What Your Rules Say About You

Rules, rules, rules, everyone knows the key to success in school is to follow the rules.

Unfortunately, this belief persists in many of todays classrooms and schools.  Next time you are in a classroom take a look at the posted rules.  Are they rules such as “no talking while the teacher is talking, stay in your desk during work time, raise your hand if you need help?”  If so, I think these rules say a lot about the teacher, the work environment and the level of meaningful engaging tasks.  They imply that the teacher is the only one who holds the knowledge, the teacher will give you great wisdom and knowledge if only you will listen and the work you undertake will be solitary and designed to measure how well you listen.

Rules for Students Fall 2009-2

Rules for Students Fall 2009-2 (Photo credit: mick62)

Why is it that some classrooms need these types of rules and some do not?  For the teachers that do not post these types of rules what is the difference?  How can they manage without them?

One answer to these questions is to take a look at the type of tasks the student is being asked to undertake.  To analyze the planning and preparation the teacher has given to design tasks which result in high levels of student engagement.

Think of it this way, if a teacher designs tasks that engage the student in meaningful learning will the student be wandering around the classroom disrupting others, off task, doing any of the other million things teachers often complain about?

But just what goes into meaningful learning and task design that results in high levels of student engagement?

I would like to give credit to the amazing staff at Erin Wood School in Calgary AB who worked together yesterday to answer this question.  When analyzing student engagement, and tasks that result in high levels of student engagement we were able to effectively answer the question, “What are the attributes of tasks that result in meaningful learning and high(er) levels of student engagement?”

Tasks resulting in higher levels of student engagement consist of these attributes:

  • Meaningful or related to the student’s life or interests;
  • Working together with peers;
  • Incorporates games;
  • Created by the student (authentic);
  • Result in a piece of work the student is proud of and wants to share;
  • Challenging (but not so challenging it is unattainable);
  • Considers learning styles;
  • Allows for student choice;
  • Can be extended by students;

Tasks resulting in lower levels of student engagement consists of these attributes:

  • Easy and quick to complete (requires low levels of thinking);
  • Is teacher designed (such as a worksheet);
  • Has right or wrong answers;
  • Considers none or all of the attributes of high engaging tasks.

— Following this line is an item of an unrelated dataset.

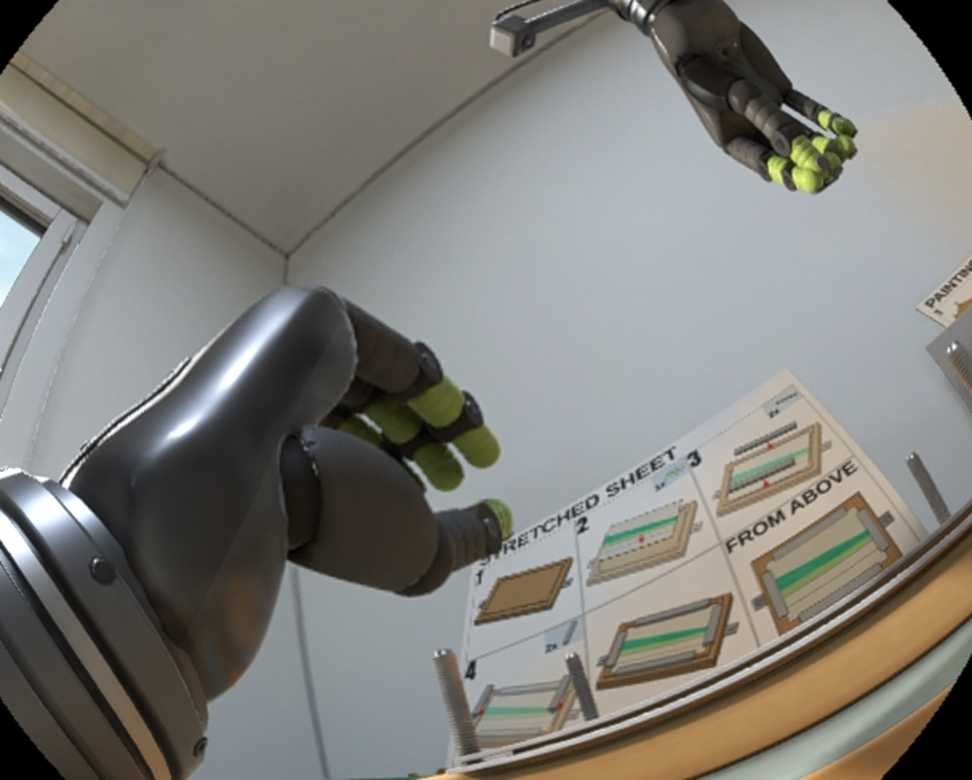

When considering student engagement and the types of tasks students are asked to complete, I wonder if students who are given tasks designed to be highly meaningful and engaging do teachers really need to post rules such as “stay in your desk during work time?”  Do these such rules imply that you have just entered a classroom of low-engaging task design?  In my opinion, teachers who strive to design meaningful tasks that engage students are more likely to post “Work hard and do your best, or Respect yourself and others.” on the walls of their classroom.

Leave a comment


  1. Andrea R.

     /  February 4, 2012

    I agree…one important point though is to define what “respect” looks and sounds like in the classroom. I strongly feel that if someone (teacher or other student) is speaking during a whole group meeting, the other students should listen quietly. This is but one example of respectful behaviour. In our class we posted that “Listening Rocks!” because the students had a difficult time managing this. So they came up with “rules” about how to be better listeners. We refer to it every so often when a few forget- usually it is the kids that point to the wall, not me.

    • Christina

       /  February 5, 2012

      Absolutely! Defining what “respect” looks like and sounds like in the classroom is important and, as you pointed out, what is key is that the students are voicing how they define it. How a “rule” is expressed sets the tone in the classroom. “Listening Rocks!” is really the same as “silence while others are talking” but is said with words that are engaging for the students and in a language that makes that goal attainable. When we use this attainable language the result is just that, “it is the kids that point to the wall, not me.”

  2. Yaaaaaay. Biggest Fan Alert! Lol 🙂

  3. I use our school rules: be safe, be fair and be responsible in my room. I like the idea of behaviour being guided by principles, not lists of do’s and dont’s.

    Your list of tasks that increase engagement is great – I’ll be checking my own practise against it. Thanks for the inspiration!

  4. Great post! I would agree. I think the more rules that a teacher puts in place, the more he/she is attempting to control students and the classroom environment. We all know, however, that a controlled class of students is not the same as an engaged class of students. Most often, the students who are asked to leave class as a result of inappropriate behaviour have acted in one of the ways you’ve mentioned. Wandering, disruptive, off-task, unfocused, distracted…these are all indicators of disengagement.

    The teachers who engage their students seem to do it so naturally,although we know there is a lot of preparation necessary for this to happen. The teachers who struggle to engage students are unfortunately too often preoccupied with maintaining control that they do not invest enough time and effort into developing strategies and activities that will contribute to higher levels of enegagement.

    The whole notion of engagement is multi-faceted. I applaud you for tackling he challenge with your teachers.